Somewhere there is a solution, and as is always the case, I strongly suspect it is within my grasp. I am not unlike Dorothy in the 1939 version of The Wizard of Oz. When Dorothy begs Glinda to help send her home, Glinda replies, "you've always had the power to go back to Kansas." The Scarecrow demands to know why Glinda had kept this knowledge from Dorothy and she says, simply, "she wouldn't have believed me. She had to learn it for herself."
I don't have Glinda to point out the obvious: my time and schedule are out of control. I don't have ruby slippers to click together and fix the problem.

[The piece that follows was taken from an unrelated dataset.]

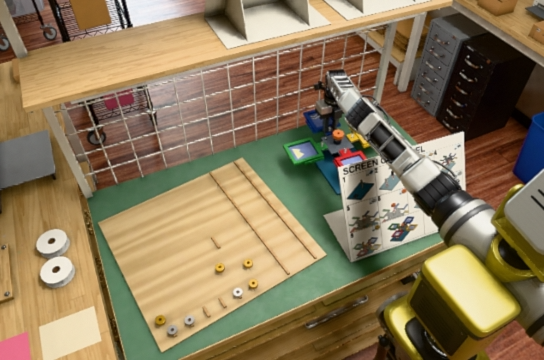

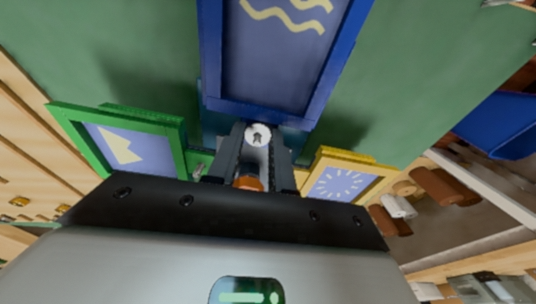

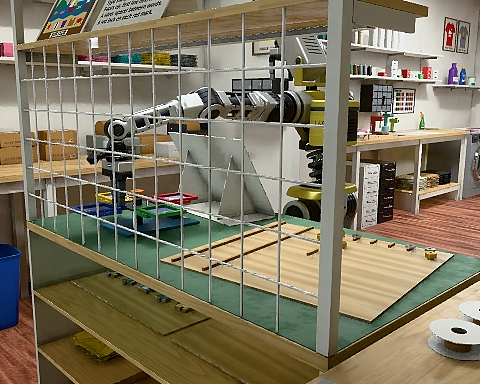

I don't even have a humbug of a wizard to root around for a solution in his bag of tricks.
I just have myself. And Warren. And time.
Time to make the most of it.
2 comments:
April,
You don't need Glinda nor the wizard. You figured it out all on your own.
Funny, I've been forced to slow down recently as I've had an abscessed tooth which required oral surgery. It's the second day, and I must say, there is no relief yet. I'm impatient. I want to feel better so I can speed through my life.
Maybe I should just slow down and try to recouperate. Just like you need to do.
Once again, April, a very timely post...for me...thank you!
Like Sharon, I believe that you don't need Glinda. After all, you are in many ways, incredibly powerful, strong, resiliant. Love to you and Warren.